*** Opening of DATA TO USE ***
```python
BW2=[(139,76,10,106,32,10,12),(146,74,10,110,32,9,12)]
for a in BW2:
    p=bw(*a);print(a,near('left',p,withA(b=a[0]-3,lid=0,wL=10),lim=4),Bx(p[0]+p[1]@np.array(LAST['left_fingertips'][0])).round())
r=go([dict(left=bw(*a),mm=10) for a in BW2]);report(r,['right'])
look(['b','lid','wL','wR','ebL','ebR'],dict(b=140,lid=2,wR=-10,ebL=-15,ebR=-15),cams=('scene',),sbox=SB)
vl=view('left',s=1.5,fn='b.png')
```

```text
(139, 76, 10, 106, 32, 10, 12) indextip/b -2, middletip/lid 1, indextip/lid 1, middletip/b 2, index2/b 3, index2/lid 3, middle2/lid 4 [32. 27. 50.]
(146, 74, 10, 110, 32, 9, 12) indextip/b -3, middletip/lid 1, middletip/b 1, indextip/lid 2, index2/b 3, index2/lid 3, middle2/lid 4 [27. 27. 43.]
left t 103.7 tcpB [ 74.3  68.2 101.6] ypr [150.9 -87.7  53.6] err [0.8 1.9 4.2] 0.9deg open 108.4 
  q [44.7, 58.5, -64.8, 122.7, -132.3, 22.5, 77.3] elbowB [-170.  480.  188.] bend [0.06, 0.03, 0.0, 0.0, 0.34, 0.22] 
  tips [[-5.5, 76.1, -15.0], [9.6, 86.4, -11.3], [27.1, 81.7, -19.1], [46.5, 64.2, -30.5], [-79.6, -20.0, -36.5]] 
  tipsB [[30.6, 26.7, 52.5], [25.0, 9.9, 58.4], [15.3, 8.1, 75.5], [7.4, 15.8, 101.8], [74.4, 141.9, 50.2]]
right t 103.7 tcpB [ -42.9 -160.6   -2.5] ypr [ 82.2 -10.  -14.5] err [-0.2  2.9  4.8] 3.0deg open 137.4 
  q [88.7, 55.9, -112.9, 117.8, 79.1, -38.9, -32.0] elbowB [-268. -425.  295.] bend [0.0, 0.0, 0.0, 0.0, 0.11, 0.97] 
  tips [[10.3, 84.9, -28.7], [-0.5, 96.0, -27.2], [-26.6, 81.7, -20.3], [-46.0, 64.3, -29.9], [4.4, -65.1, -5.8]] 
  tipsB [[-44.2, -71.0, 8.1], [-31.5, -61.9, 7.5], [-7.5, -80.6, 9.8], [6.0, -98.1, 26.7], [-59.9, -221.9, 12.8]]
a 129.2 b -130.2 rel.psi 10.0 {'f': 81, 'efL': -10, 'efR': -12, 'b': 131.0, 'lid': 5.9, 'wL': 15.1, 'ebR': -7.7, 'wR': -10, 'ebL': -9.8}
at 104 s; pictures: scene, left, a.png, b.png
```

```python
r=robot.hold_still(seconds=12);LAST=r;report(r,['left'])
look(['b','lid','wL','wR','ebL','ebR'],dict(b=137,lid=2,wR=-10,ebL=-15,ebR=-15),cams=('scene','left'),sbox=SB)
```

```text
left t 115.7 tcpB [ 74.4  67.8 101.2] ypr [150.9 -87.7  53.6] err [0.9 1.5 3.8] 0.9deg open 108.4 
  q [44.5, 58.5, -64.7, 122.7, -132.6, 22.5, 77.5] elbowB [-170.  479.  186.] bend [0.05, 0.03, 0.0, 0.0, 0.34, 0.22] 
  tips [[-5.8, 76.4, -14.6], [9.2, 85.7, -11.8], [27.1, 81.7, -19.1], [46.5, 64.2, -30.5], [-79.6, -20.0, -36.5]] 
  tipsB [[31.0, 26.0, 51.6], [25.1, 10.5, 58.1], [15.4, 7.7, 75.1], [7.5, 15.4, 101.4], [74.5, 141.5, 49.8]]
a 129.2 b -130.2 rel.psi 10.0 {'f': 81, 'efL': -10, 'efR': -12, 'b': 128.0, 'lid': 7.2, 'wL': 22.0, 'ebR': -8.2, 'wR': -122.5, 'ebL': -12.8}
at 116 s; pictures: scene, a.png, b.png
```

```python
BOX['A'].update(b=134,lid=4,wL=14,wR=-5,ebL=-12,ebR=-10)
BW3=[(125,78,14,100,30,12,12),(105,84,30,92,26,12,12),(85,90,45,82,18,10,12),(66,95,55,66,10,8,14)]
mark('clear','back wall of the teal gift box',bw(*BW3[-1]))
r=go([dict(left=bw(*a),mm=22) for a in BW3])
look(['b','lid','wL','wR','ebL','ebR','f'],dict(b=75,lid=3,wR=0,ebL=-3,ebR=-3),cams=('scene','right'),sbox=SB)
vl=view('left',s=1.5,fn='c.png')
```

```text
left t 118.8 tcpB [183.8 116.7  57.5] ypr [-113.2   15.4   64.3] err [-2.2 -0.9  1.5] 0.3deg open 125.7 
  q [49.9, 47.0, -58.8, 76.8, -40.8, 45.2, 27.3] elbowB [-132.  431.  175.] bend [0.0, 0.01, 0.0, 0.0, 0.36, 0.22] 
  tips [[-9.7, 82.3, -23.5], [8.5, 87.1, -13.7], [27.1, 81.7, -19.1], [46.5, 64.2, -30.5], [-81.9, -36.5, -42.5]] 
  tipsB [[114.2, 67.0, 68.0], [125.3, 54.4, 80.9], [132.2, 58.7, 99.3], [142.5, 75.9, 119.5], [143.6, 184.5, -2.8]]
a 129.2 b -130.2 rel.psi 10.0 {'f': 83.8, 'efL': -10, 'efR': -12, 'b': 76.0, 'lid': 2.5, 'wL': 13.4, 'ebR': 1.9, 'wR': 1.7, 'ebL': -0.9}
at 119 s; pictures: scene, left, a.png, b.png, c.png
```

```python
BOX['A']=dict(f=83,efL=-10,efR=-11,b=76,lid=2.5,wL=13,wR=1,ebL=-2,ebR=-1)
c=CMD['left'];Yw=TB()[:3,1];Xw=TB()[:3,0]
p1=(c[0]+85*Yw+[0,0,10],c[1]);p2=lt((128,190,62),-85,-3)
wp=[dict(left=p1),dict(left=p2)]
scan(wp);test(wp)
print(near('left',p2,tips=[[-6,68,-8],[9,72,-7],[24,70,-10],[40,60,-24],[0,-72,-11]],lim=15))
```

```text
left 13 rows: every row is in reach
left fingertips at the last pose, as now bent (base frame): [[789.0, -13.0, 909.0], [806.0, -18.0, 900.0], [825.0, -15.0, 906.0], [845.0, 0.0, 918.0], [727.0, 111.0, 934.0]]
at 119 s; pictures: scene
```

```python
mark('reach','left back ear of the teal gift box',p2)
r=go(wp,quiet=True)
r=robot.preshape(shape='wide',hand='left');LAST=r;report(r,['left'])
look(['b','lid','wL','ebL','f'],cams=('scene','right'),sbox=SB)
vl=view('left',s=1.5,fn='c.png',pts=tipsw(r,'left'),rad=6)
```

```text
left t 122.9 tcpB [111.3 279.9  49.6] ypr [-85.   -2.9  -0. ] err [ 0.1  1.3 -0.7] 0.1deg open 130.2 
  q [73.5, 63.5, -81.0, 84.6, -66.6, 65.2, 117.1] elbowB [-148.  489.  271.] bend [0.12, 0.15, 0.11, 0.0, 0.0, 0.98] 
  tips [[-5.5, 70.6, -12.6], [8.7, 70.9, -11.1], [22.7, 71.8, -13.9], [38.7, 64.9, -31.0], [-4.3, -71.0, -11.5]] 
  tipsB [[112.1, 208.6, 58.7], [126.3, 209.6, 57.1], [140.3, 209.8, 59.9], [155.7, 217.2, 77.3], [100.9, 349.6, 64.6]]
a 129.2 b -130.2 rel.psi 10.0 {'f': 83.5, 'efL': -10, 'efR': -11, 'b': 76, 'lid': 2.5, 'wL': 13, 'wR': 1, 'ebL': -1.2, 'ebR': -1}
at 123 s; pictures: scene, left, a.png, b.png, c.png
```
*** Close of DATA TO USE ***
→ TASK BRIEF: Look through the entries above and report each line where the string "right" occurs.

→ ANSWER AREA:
r=go([dict(left=bw(*a),mm=10) for a in BW2]);report(r,['right'])
right t 103.7 tcpB [ -42.9 -160.6   -2.5] ypr [ 82.2 -10.  -14.5] err [-0.2  2.9  4.8] 3.0deg open 137.4 
look(['b','lid','wL','wR','ebL','ebR','f'],dict(b=75,lid=3,wR=0,ebL=-3,ebR=-3),cams=('scene','right'),sbox=SB)
look(['b','lid','wL','ebL','f'],cams=('scene','right'),sbox=SB)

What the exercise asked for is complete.